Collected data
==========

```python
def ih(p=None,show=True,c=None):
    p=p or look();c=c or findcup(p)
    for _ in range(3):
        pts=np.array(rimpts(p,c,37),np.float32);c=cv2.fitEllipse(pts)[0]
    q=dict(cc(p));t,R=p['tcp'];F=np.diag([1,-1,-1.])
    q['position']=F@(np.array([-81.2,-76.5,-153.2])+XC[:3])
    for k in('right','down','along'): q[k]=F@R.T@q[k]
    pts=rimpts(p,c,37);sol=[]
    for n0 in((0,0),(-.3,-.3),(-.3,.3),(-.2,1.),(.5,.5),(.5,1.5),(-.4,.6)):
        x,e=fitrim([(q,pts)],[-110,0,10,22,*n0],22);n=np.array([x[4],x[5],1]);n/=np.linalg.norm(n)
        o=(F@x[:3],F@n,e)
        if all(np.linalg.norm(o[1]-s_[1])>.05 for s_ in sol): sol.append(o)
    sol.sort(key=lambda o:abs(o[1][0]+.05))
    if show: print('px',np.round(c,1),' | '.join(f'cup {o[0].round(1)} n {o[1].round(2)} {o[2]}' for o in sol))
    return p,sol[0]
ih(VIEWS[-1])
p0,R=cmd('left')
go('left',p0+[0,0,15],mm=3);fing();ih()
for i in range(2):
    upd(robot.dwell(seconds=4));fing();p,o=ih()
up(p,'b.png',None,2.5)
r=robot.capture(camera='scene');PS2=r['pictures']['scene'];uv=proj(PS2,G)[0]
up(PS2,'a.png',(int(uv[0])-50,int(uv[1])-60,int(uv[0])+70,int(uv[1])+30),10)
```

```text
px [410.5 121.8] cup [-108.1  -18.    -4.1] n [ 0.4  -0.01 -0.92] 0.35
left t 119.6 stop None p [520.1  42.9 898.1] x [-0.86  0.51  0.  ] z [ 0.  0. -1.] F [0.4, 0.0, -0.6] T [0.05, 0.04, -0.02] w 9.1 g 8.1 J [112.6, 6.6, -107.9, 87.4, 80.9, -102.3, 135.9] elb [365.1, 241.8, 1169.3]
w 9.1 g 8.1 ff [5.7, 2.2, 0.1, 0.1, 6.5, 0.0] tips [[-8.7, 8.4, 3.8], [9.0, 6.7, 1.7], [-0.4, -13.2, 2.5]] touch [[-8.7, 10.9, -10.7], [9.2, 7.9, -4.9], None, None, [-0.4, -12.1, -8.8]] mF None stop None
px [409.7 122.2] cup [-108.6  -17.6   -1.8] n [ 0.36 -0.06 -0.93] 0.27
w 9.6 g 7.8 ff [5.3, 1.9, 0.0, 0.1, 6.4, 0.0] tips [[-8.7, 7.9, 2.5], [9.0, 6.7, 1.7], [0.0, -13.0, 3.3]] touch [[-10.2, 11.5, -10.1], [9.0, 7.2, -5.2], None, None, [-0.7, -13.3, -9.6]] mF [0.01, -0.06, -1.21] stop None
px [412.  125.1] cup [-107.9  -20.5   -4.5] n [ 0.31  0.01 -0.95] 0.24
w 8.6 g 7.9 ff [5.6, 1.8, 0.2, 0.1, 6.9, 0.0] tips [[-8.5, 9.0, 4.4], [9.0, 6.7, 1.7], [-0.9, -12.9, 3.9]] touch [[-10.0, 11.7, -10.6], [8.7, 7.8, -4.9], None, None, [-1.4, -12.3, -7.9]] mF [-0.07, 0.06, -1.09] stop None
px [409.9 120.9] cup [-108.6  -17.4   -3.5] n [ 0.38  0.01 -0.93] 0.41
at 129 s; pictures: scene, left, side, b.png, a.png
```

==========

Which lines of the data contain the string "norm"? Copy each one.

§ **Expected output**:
        x,e=fitrim([(q,pts)],[-110,0,10,22,*n0],22);n=np.array([x[4],x[5],1]);n/=np.linalg.norm(n)
        if all(np.linalg.norm(o[1]-s_[1])>.05 for s_ in sol): sol.append(o)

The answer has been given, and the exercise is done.